The strategist’s advice for investors is to be extremely selective, adding only stocks with the combination of price momentum, positive earnings revisions and attractive valuations.

Diversions

COVID caused permanent social change

Stripe Inc. CEO Patrick Collison took to X to describe his view on how the pandemic changed the world. I had to have Marginal Revolution point this out because I don’t go on X anymore.

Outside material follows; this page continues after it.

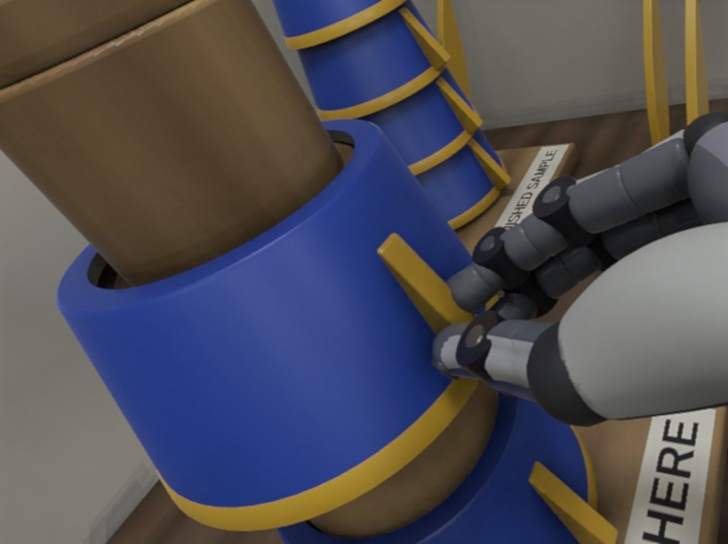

Mr. Collison first noted that in France, small culturally important stores like fromageries had closed and replaced by pizza places. This is a phenomenon I’ve seen here in Toronto, notably with small restaurants, and a lot of retail space near King and Yonge remains empty.

Participation in stock markets soared during COVID and remains at high levels, supporting stock prices. Mr. Collison also recounted conversations with academics who agree that post-pandemic students are less likely to attend class or complete reading assignments.

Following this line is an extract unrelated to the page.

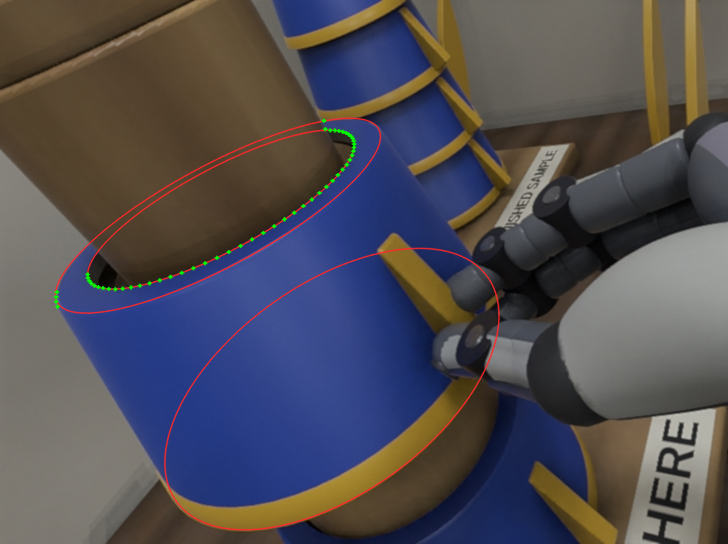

Working from home remains popular and the bustling workplace may be a thing of he past. Also, I am among those who have not lost all of the COVID-19 pounds I gained during lockdowns.

The essentials

Looking for our updates on market movers, analyst actions, stock technicals, insider trades and other daily, weekly and monthly insight? Click here to visit our Inside the Market page.

Globe Investor highlights

Morgan Housel on why investors hate spending their savings – and answers to other questions we posed of him

From FOMO to fear of margin calls: gold’s wild rise enters a new stage

David Berman reports on three ways our readers are navigating a possible market bubble

The U.S. is cementing a higher inflation regime as investors abandon their worries over consumer prices, reports Mike Dolan. On a related thought, Jamie McGeever writes on how Jerome Powell’s emphasis on employment, not inflation, is behind the recent downturn in Treasury yields

Global money managers are circling back to Japan’s stock and debt markets amid political leadership changes

What’s up next

The domestic economic news calendar has two big events over the next week. Retail sales data for August is out on Thursday and economists expect a 1.0 per cent month-over-month increase. The Bank of Canada will announce its decision on interest rates next Wednesday. Derivatives markets indicate a roughly 71 per cent chance of a rate cut, according to Bloomberg data.

The earnings calendar is picking up steam. Rogers Communications Inc. reports results on Thursday ($1.256 per share expected) then Celestica Inc. (U$1.477) and TMX Group Ltd. ($0.488) follow on Monday. Advantage Energy Ltd. ($0.134) profits will be announced Tuesday and then Wednesday, the big day, Gildan Activewear Inc. (US$0.983), Agnico-Eagle Mines Ltd. (US$1.883), Allied Properties REIT ($0.509) and Canadian Pacific Kansas City ($1.1041) all report results.

U.S. consumer prices for September will be released this Friday with economist expectations pegged at 0.4 per cent month over month higher. The S&P Global U.S. Manufacturing PMI announcement, also on Friday, will offer a preliminary look at activity in October – projections indicate an expansionary 51.9 reading expected.

U.S. durable goods for September are expected to show a 0.6 per cent month-over-month decline when reported on Tuesday. The Federal Reserve will announce their decision on interest rates next Wednesday.

Honeywell International Inc. ($2.568) , Blackstone Inc. ($1.225), and Ford Motor Co. ($0.36) post earnings on Thursday. Procter & Gamble Co.’s ($1.885) numbers are out Friday. Keurig Dr Pepper Inc. ($0.539) will release earnings on Monday.

Tuesday is a big day with Corning Inc. ($0.665), Royal Caribbean Cruises Ltd.($5.675), United Parcel Service Inc. ($1.32), and American Tower Corp ($2.472) posting profits. Wednesday is equally stacked with Visa Inc. ($2.9767), Caterpillar Inc. ($4.519), Microsoft Corp. ($3.684), Alphabet Inc. ($2.279), Meta Platforms Inc. ($6.739) and Starbucks ($0.551) all reporting.